Back in London, Steven wrote up his report on paediatric surgery at the Victoria Hospital although he was continually distracted by doubts arising from what he’d learned in Norfolk. Why couldn’t every investigation be as straightforward as the Newcastle one with clearly defined questions attracting clearly defined answers and everything ending in unequivocal conclusions? He answered his own petulant question with the unpalatable — but inescapable — rejoinder that there would be no need to employ him if that were the case.

* * *

‘So what’s your feeling?’ asked Macmillan when Steven told him next morning about his talk with Amy Smith.

‘The soldiers might well be right about the animal looking significantly different after weeks in the wild…’ said Steven, ‘and Smith was a contrary old sod by all accounts…’

‘That’s the explanation I would prefer to go with,’ said Macmillan. ‘But not you?’

‘I just feel uncertain,’ said Steven. “Uncertain” seemed such a prissy little word to describe what was going on inside his head.

‘Call me unimaginative but I can’t see an alternative explanation,’ said Macmillan, ‘unless global warming is more advanced than we thought and monkeys are to be found swinging from the Norfolk trees these days…’

‘Chloe was the virus control animal in Devon’s experiment,’ said Steven. ‘She was infected with live Cambodia 5 virus: she hadn’t been given the vaccine he was testing.’

‘Another reason perhaps for her change in appearance,’ said Macmillan. ‘Not only was she living rough in winter, she was also very ill. Chances are she’d been born and bred in captivity so she wouldn’t know what to do out there anyway.’

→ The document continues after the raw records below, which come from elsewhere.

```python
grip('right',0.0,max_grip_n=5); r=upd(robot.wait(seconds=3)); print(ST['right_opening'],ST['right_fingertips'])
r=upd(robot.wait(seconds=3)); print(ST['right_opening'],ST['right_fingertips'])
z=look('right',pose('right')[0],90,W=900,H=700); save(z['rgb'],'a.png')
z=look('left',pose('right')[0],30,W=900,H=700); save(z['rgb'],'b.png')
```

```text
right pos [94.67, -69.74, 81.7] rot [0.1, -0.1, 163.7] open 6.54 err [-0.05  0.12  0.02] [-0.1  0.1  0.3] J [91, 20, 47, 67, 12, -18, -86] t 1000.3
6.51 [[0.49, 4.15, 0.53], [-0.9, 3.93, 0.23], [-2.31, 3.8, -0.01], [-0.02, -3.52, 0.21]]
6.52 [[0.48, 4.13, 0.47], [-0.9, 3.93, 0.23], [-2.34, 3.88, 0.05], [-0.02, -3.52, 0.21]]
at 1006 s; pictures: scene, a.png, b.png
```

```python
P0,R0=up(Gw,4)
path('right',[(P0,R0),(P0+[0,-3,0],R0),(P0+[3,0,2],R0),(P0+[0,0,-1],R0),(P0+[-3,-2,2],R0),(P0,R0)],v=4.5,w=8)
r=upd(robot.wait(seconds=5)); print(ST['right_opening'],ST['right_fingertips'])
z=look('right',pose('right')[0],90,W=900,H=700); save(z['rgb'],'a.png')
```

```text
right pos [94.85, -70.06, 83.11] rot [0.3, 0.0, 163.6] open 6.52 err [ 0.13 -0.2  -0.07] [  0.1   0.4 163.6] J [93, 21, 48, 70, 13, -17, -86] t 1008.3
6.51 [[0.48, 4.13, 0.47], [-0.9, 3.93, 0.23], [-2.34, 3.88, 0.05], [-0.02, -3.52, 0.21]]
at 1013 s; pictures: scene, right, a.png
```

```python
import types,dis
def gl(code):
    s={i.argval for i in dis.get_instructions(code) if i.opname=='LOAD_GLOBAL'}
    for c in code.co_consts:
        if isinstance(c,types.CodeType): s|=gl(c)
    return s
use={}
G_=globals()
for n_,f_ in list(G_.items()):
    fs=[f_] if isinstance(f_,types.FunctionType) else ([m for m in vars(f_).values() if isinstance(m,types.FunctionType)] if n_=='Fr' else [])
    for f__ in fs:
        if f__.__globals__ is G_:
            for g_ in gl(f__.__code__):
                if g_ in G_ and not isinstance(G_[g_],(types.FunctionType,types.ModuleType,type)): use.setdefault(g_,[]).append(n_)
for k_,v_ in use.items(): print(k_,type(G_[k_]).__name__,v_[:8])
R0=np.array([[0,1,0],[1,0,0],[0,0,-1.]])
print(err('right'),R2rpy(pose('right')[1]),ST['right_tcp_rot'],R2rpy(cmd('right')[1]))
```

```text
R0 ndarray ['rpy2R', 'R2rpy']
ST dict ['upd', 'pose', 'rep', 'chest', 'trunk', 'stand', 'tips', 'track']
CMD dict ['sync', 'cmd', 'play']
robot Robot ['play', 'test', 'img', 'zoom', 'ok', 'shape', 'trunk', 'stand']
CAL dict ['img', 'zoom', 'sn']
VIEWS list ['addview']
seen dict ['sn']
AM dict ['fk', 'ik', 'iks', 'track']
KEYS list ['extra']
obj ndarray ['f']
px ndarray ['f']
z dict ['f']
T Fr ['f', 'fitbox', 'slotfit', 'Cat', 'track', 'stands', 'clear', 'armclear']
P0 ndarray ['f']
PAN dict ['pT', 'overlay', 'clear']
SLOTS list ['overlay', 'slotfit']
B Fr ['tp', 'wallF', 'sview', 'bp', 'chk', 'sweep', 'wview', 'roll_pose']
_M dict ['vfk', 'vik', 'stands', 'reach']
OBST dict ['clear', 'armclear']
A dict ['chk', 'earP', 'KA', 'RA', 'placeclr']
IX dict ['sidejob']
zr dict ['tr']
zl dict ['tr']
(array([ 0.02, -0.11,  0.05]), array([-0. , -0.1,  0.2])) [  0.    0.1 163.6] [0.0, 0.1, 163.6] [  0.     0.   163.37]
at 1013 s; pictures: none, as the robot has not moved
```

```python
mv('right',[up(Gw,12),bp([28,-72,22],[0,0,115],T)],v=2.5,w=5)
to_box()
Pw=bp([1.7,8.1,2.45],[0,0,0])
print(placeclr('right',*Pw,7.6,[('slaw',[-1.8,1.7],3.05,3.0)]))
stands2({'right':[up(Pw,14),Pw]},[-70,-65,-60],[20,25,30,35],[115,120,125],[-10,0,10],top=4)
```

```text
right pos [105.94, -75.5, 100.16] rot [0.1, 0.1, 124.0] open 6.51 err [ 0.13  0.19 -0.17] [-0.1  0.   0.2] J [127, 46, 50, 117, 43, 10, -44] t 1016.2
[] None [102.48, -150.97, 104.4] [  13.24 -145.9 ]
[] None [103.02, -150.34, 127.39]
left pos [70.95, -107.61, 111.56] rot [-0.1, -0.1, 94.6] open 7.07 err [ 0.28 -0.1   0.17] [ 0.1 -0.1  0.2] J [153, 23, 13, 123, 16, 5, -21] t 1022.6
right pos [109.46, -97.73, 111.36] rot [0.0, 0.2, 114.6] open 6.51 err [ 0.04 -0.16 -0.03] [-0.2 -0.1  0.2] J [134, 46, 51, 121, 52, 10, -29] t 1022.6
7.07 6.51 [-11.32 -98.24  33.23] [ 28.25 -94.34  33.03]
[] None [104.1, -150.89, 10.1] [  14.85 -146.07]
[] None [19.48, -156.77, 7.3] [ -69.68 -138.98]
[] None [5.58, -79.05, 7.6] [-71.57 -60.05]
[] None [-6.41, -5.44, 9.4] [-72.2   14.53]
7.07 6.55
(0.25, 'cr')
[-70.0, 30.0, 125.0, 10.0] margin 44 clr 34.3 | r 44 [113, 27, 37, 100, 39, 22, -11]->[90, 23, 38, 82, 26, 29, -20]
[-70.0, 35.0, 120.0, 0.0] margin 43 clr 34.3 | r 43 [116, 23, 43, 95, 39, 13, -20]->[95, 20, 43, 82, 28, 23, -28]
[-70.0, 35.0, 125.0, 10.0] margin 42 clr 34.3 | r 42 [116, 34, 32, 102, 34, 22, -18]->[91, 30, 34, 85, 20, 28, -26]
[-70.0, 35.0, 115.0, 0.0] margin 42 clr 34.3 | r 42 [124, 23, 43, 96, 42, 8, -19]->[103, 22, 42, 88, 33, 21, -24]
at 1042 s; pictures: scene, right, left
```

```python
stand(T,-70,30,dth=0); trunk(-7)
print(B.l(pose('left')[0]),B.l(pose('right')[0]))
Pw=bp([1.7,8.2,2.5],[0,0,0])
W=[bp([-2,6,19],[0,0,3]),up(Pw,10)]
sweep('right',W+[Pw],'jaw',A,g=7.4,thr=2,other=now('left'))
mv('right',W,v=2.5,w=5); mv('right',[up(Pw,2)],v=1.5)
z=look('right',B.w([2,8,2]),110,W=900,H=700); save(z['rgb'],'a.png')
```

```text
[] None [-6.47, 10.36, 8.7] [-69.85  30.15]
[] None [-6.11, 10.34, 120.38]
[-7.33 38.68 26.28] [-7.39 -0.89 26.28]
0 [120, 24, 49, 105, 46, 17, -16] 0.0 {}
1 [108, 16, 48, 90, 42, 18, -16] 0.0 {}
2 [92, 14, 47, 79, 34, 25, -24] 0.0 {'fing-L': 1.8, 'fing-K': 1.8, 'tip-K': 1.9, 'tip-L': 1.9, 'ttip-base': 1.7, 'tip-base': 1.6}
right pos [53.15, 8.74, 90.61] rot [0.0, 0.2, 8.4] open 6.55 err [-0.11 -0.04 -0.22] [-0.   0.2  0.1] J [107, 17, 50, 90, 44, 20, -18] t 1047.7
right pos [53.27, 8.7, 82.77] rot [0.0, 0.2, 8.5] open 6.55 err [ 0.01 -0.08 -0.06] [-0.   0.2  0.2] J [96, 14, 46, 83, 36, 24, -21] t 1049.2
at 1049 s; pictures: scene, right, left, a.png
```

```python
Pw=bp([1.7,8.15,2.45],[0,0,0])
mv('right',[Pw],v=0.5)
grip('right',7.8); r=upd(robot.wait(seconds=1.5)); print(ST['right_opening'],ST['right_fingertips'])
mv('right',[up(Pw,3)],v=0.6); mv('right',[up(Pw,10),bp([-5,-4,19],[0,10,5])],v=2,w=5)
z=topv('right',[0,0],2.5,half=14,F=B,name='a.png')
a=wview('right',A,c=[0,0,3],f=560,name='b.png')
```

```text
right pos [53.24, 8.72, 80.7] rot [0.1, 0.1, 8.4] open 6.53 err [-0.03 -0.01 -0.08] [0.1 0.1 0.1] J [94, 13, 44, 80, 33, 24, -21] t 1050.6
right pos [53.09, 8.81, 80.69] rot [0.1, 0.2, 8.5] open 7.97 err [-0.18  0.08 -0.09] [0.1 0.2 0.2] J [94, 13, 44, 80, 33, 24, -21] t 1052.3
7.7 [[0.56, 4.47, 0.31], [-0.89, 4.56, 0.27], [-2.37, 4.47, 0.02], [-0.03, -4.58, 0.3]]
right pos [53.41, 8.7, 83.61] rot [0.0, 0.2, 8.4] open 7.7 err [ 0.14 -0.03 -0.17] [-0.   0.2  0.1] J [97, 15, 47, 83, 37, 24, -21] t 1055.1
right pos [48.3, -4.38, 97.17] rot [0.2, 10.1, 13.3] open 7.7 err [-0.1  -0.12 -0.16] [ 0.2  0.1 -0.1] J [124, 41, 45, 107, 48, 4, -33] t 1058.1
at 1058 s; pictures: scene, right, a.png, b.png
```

‘That animal was a genuine threat to the health of the nation,’ said Steven.

‘Dramatic… but true I suppose,’ said Macmillan. ‘But it strikes me that any alternative explanation cannot be a simple one. If the monkey the soldiers found really wasn’t Chloe it implies that someone must have deliberately carried out a substitution with intent to deceive and all that goes with that can of worms.’

‘I know,’ nodded Steven. ‘It might also suggest that Robert Smith was murdered to keep his mouth shut about the monkey.’

‘Something that nearly worked,’ said Macmillan. ‘If you hadn’t decided to go talk to his widow we would never have known about his doubts.’

Steven thought for a moment before saying, ‘All things considered… it makes more sense than his murder being another animal rights hit. They just couldn’t be that stupid.’

Adopting an air of resignation, Macmillan said, ‘Unfortunately, I have to agree with you… which leaves us with potentially a very big problem.’

‘What happened to the real Chloe; where is she; who has her and what do they intend doing with her?’

‘That just about covers everything,’ said Macmillan. ‘How is Dr Martin coming along with the vaccine?’

‘She’s optimistic, I understand.’

‘Thank God for that,’ said Macmillan. It sounded heartfelt.

‘Have you heard how the Elwoods are?’ asked Steven.

Macmillan looked thoughtful. He said, ‘Actually no. Lees was supposed to phone me last week about their condition. Strikes me, the way things are going, no news could be bad news.’ He pressed the intercom button and asked Jean Roberts to get him Nigel Lees at the Department of Health. Sitting back in his chair he crossed his legs and said, ‘So where do we go from here?’

Steven sighed and said, ‘Frank Giles of the Norfolk Police is faced with looking for someone named Ali in the Asian community and I’m left looking for a monkey that’s disappeared into thin air.’

The phone rang and Macmillan asked Lees about the Elwoods. Steven watched his face as he listened to the reply. It was not encouraging.

Macmillan replaced the receiver with deliberate slowness. ‘David Elwood is dead,’ he said. ‘Officially, bronchial complications setting in after treatment for animal bites… can happen in the elderly.’

‘And unofficially?’

‘Cambodia 5.’

‘And his wife?’

‘Not at all well. Could go either way.’

Steven shook his head and said, ‘What a mess. And all to be swept under the official carpet.’

‘Right now, we have other things to worry about,’ said Macmillan. ‘There’s a meeting of the Earlybird committee tomorrow. I’m going to voice your concerns about the virus.’